What can I do? I want to get L = [a,c] and nothing else... Can you help?
In my answer to the related question "Intersection and union of 2 lists" I presented the logically pure predicate list_list_intersectionSet/3. It should fit your requirements to a T!
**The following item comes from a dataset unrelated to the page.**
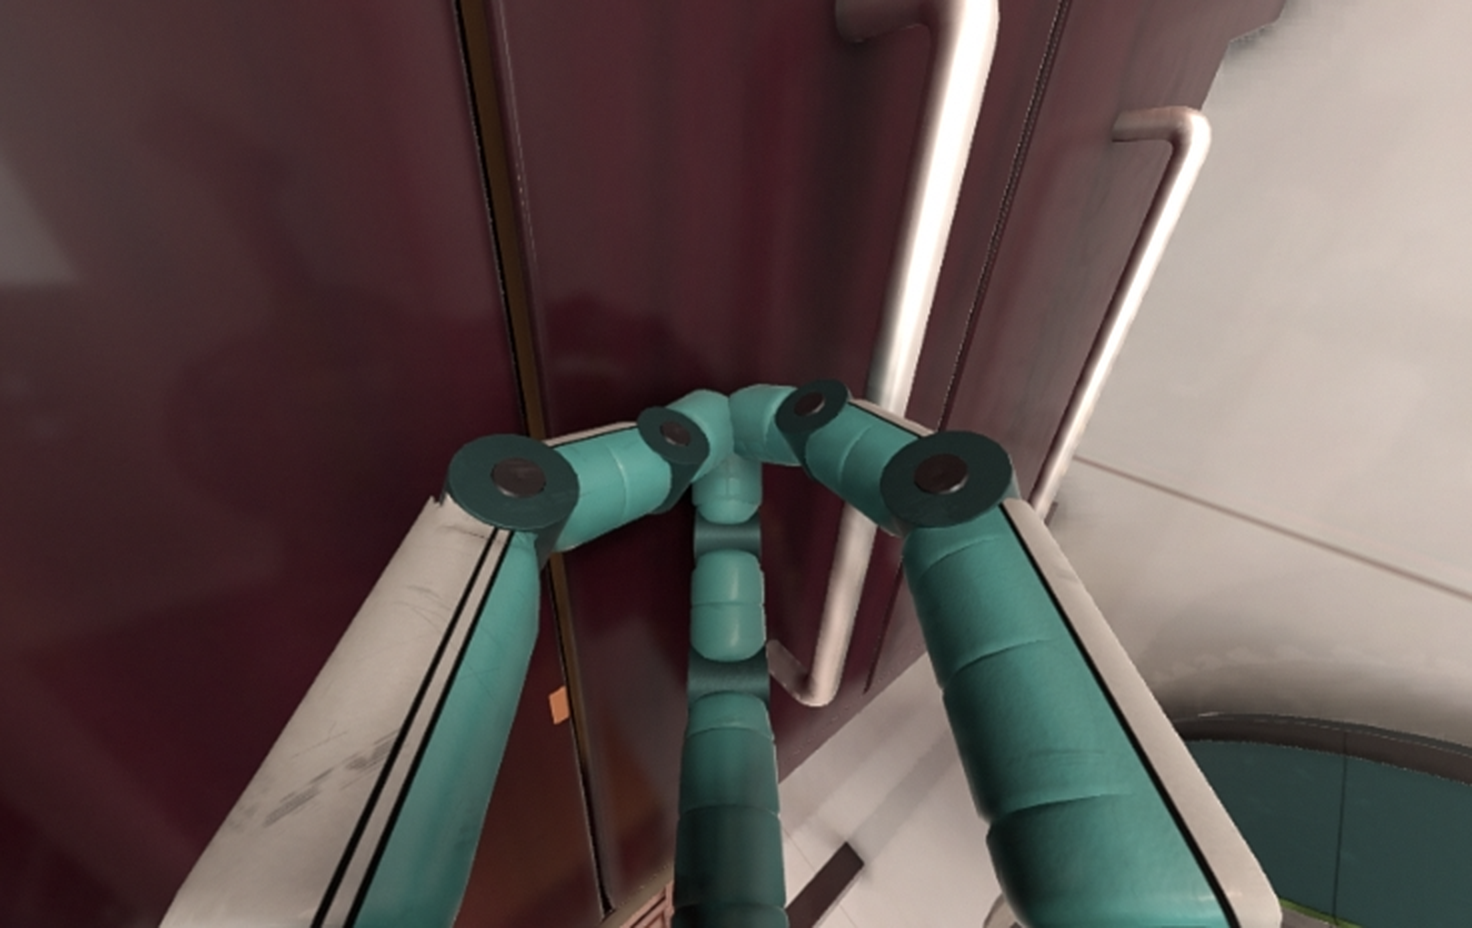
Here's is a brushed-up version of list_list_intersectionSet/3, which is based on:
monotone conditional if_/3,
meta-predicate tfilter/3,
and the reified test predicates dif/3 and memberd_t/3.
Here we go:
list_list_intersectionSet([] ,_ ,[]).
list_list_intersectionSet([A|As0],Bs,Cs0) :-
if_(memberd_t(A,Bs), Cs0 = [A|Cs], Cs0 = Cs),
tfilter(dif(A),As0,As),
list_list_intersectionSet(As,Bs,Cs).
Let's see it in action!
?- list_list_intersectionSet([a,b,c,a],[a,v,c],L).
L = [a,c].
If by "conjunction" you mean "intersection", you should take a look at the implementation in the SWI-Prolog library(lists) of the predicate intersection/3. It contains cuts, but you can leave them out if you don't mind all the choicepoints.
With it:
?- intersection([a,b,c,a],[a,v,c],I).
I = [a, c, a].
Of course, this doesn't work even in the library predicate, because you need sets with your current definition. (It is enough if only the first argument is a set.)
You can make sets with the sort/2 predicate: if the first argument is a list with repetitions, the second argument will be a sorted list without repetitions, for example:
?- sort([a,b,c,a], S1), intersection(S1, [a,v,c], I).
S1 = [a, b, c],
I = [a, c].
or maybe:
?- sort([a,b,c,a], S1), intersection(S1, [a,v,c,c,a,c], I).
S1 = [a, b, c],
I = [a, c].
?- sort([a,b,c,a,b,c,a,b,c], S1), intersection(S1, [a,v,c,c,a,c], I).
S1 = [a, b, c],
I = [a, c].
If you sort both arguments, you can use a ord_intersection/3 from library(ordsets), implemented in terms of oset_int/3.
?- sort([a,b,c,a], S1), sort([a,v,c,c,a,c], S2), ord_intersection(S1, S2, I).
S1 = [a, b, c],
S2 = [a, c, v],
I = [a, c].
Importantly, oset_int/3 does not use any cuts in its implementation. It however assumes that the first and second arguments are lists of elements sorted by the "standard order of terms" and without duplicates, as done by sort/2.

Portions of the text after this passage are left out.